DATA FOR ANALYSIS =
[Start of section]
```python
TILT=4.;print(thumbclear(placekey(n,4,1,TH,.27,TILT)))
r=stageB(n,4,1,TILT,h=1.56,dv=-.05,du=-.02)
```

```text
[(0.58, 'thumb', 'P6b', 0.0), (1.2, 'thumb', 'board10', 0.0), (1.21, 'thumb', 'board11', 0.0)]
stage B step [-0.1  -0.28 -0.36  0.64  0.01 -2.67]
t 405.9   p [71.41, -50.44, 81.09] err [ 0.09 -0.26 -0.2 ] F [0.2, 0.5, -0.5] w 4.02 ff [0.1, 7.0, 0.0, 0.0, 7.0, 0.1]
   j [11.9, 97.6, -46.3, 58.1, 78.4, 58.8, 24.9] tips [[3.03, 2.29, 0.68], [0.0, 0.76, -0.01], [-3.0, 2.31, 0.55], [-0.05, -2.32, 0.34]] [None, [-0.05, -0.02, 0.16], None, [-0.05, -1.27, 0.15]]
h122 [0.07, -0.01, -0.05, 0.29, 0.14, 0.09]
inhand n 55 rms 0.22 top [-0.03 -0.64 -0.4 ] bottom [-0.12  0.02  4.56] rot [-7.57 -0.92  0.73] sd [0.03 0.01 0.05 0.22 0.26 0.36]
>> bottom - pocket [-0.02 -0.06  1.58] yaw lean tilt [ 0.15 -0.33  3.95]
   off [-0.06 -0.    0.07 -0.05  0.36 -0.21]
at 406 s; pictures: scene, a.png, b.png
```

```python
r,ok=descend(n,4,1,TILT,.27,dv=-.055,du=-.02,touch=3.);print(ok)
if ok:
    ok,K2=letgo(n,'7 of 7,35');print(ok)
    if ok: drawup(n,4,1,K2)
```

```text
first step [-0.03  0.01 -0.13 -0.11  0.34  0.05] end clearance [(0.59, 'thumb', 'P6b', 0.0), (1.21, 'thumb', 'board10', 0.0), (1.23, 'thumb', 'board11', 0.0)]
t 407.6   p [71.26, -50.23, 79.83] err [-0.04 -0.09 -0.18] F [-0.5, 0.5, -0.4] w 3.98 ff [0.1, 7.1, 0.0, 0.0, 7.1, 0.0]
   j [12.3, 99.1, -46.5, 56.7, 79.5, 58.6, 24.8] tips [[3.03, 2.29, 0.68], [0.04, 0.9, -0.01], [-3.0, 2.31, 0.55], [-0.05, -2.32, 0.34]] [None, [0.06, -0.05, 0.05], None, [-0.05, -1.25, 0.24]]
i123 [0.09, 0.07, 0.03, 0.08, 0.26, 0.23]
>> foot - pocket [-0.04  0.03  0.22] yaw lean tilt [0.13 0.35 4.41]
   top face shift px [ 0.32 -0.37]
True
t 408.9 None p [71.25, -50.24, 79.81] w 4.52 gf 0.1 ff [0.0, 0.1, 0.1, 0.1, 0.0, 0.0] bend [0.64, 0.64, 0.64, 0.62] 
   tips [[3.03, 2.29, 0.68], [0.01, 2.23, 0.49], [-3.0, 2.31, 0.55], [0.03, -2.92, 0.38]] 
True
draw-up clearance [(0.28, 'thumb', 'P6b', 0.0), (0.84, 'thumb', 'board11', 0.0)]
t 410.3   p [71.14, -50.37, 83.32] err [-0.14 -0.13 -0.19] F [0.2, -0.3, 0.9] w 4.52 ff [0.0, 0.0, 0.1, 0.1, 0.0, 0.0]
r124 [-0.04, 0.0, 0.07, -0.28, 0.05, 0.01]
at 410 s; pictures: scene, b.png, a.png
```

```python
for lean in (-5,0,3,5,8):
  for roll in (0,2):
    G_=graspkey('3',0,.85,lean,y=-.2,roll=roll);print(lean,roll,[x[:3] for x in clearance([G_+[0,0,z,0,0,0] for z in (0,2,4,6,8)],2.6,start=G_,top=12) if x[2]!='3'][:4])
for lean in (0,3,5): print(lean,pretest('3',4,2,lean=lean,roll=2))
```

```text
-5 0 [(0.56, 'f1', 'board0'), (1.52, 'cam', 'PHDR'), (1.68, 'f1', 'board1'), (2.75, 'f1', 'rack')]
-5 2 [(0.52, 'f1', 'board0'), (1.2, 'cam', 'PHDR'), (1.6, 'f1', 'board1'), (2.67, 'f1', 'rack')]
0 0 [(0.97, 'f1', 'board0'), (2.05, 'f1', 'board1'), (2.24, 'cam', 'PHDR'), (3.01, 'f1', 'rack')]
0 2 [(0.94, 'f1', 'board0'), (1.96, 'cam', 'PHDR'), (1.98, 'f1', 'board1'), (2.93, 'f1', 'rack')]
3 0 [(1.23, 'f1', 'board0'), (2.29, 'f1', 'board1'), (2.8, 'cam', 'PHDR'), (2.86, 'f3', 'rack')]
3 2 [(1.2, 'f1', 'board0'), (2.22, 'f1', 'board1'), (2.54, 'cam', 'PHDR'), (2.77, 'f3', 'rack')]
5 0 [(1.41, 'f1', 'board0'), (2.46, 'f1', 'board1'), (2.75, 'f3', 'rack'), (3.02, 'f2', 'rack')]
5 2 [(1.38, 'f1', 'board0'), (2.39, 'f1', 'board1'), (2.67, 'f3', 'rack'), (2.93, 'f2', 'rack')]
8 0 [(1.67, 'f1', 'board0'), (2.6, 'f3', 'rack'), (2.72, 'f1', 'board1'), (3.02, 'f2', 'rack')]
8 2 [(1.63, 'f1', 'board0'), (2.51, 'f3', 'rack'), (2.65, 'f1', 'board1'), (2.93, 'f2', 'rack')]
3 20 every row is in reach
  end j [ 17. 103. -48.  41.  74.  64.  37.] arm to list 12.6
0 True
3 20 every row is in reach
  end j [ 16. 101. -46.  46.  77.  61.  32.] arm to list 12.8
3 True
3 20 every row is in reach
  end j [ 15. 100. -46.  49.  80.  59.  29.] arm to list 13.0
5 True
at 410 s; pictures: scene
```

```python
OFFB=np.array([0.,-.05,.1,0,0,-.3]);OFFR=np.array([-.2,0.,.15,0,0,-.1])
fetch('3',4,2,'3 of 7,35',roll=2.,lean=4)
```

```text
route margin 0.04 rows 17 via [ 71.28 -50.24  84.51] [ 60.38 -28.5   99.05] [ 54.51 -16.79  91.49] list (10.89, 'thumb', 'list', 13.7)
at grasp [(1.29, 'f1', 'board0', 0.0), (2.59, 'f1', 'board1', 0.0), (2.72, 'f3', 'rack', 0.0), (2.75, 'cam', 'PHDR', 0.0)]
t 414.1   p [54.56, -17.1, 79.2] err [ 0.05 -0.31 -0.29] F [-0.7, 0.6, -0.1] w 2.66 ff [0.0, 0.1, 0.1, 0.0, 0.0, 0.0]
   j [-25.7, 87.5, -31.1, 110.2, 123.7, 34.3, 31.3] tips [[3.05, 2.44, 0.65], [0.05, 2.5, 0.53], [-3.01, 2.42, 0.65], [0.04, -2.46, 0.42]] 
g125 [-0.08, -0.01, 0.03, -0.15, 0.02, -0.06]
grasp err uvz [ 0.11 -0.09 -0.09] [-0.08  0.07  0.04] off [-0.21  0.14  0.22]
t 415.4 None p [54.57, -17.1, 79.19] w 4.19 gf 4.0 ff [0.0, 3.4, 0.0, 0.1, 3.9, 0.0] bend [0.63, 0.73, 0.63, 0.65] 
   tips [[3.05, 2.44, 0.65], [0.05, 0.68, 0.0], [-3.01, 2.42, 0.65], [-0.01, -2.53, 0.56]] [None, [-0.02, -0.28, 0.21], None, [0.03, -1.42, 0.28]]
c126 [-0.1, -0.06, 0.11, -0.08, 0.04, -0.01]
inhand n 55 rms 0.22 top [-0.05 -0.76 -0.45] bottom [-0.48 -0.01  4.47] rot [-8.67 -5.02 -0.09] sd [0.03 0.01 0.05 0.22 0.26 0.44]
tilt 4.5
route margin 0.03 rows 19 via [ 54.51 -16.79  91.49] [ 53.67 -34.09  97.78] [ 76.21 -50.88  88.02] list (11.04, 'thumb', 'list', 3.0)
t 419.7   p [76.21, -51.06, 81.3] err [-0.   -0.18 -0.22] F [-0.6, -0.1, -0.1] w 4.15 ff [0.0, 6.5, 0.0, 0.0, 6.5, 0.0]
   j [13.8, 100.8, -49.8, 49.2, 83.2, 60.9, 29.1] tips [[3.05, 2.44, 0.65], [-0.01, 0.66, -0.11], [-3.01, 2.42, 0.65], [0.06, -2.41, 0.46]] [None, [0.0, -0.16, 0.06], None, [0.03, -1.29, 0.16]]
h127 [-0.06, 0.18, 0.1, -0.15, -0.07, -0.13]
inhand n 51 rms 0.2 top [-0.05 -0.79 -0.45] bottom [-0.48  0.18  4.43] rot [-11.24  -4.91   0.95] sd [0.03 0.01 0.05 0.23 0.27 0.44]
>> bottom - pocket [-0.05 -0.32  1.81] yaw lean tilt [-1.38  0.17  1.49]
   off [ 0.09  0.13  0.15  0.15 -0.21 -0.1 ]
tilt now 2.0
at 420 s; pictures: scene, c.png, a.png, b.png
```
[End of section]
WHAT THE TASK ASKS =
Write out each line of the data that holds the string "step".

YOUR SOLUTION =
stage B step [-0.1  -0.28 -0.36  0.64  0.01 -2.67]
first step [-0.03  0.01 -0.13 -0.11  0.34  0.05] end clearance [(0.59, 'thumb', 'P6b', 0.0), (1.21, 'thumb', 'board10', 0.0), (1.23, 'thumb', 'board11', 0.0)]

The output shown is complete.